Legislation would end loopholes used by President to circumvent Congress
(Washington, D.C., June 29, 2022) – U.S. Senator Roger Marshall, M.D. recently introduced legislation alongside Senator Dan Sullivan (AK) to close glaring loopholes in federal law that the Biden administration has exploited to diminish the constitutional role of Congress in serving as a check against the power of the President. The Checks and Balances Act would amend the Congressional Review Act (CRA) to ensure that “task forces” are subject to a resolution of disapproval. Additionally, the bill clarifies that agency decisions on behalf of the President are also bound by a CRA.
“The Checks and Balances Act would be a significant measure to rein in the Biden Administration, which is imposing tyrannical dictates on the American people through unelected ‘task forces.’ I’m thankful to Senator Sullivan for leading on this legislation to enforce a degree of adherence by the Biden White House to the law and Constitution which it constantly dismisses,” said Senator Marshall.
“Our country’s system of government, guided by the Constitution, was founded on the basic principle that no one branch of government should ever accumulate too much power. For this very reason, we have a system of checks and balances set up to prevent unilateral power grabs, such as the President’s unconstitutional vaccine mandates,” said Senator Sullivan. “These mandates are not supported by the Constitution or statute, and have negatively impacted our nation’s work force—forcing contractors to fire employees who are responsible for some very important work. Congress has a duty to check the President’s power in this area, which is why today I am introducing legislation to close these loopholes and ensure no President can ever again abuse the limited authority granted them by the Constitution of the United States.”

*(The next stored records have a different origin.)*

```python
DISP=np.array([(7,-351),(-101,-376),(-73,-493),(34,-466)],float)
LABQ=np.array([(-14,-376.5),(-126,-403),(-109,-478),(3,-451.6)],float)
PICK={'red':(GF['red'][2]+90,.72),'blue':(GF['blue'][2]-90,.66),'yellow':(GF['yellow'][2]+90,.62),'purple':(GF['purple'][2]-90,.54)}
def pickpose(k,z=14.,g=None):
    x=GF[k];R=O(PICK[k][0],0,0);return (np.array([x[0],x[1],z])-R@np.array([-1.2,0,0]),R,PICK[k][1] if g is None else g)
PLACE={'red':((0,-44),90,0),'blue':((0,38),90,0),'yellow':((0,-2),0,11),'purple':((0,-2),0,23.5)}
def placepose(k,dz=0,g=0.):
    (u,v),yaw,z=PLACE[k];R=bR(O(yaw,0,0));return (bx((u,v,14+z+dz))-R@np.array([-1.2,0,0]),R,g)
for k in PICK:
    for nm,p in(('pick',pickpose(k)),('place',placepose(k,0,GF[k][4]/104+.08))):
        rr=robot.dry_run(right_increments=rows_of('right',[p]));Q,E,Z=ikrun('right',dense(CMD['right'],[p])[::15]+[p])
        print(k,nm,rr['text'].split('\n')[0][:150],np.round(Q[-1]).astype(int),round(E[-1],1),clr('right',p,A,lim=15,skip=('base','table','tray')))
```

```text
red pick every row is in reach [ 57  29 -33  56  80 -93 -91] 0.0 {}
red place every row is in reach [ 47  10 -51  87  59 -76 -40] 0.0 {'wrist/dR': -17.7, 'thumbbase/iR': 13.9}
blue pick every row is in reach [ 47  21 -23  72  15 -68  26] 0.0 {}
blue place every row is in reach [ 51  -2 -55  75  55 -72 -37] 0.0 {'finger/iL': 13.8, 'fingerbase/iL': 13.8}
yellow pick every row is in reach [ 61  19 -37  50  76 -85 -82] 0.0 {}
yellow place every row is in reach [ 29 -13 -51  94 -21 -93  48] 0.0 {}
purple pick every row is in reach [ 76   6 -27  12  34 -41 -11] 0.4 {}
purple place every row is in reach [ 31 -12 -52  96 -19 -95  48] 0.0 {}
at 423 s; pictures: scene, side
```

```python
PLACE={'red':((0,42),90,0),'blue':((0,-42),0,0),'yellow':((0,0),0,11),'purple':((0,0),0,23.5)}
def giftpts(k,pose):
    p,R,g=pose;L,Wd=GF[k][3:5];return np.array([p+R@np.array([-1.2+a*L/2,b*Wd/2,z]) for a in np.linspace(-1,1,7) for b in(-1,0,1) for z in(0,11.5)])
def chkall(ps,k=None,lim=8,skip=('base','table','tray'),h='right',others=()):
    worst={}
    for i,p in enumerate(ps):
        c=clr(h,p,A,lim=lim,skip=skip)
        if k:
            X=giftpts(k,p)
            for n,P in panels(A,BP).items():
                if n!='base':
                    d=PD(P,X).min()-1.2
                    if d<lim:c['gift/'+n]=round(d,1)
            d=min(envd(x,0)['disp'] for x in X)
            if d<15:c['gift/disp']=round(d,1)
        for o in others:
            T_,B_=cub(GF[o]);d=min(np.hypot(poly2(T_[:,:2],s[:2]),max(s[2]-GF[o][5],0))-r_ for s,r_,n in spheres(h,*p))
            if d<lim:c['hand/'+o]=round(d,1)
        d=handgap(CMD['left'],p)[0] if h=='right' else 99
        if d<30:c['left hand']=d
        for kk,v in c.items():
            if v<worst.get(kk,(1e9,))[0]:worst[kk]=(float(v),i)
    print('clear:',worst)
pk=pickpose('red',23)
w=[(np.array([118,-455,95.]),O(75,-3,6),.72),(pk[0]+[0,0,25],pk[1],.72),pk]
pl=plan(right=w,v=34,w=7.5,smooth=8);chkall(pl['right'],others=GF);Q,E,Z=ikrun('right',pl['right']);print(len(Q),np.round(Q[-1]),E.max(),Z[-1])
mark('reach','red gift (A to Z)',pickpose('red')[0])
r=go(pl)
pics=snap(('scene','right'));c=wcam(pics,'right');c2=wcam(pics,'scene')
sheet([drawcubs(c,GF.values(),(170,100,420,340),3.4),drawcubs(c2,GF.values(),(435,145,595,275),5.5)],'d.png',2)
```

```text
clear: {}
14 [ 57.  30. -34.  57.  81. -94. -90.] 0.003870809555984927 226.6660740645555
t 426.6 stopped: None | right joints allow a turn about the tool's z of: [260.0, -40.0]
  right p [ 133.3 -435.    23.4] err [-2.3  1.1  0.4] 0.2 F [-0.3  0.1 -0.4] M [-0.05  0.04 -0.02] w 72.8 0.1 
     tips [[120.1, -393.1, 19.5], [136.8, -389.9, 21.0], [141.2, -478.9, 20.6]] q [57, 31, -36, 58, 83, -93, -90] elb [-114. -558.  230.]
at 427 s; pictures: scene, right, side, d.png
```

The Checks and Balances Act stems from a recent determination by the Government Accountability Office (GAO) that the President’s vaccine mandate on federal contractors was not subject to a CRA resolution of disapproval because the executive order was directed at the “Safer Federal Workforce Task Force” and not a federal agency. While a federal agency was involved in finalizing the rule, GAO found that the Office of Management and Budget (OMB) was acting on behalf of the President and not acting as a federal agency when approving the mandate.
In addition to Senators Marshall and Sullivan, the Checks and Balances Act is also cosponsored by Senators Steve Daines (MT) Cindy Hyde-Smith (MS), and Mike Braun (IN).
In September of 2021, President Biden announced a vaccine mandate on federal contractors. While other employee mandates were subject to being overturned under the CRA, it was unclear if the federal contractor mandate qualified for a CRA resolution of disapproval. In October of 2021, Sen. Sullivan led a letter to the President requesting an end to the vaccine mandate for private employees and federal contractors. Sen. Sullivan later contacted the GAO to determine if the CRA was applicable to the vaccine mandate for federal workers. The GAO said no for two reasons:
- The EO was directed to a task force and not to an agency.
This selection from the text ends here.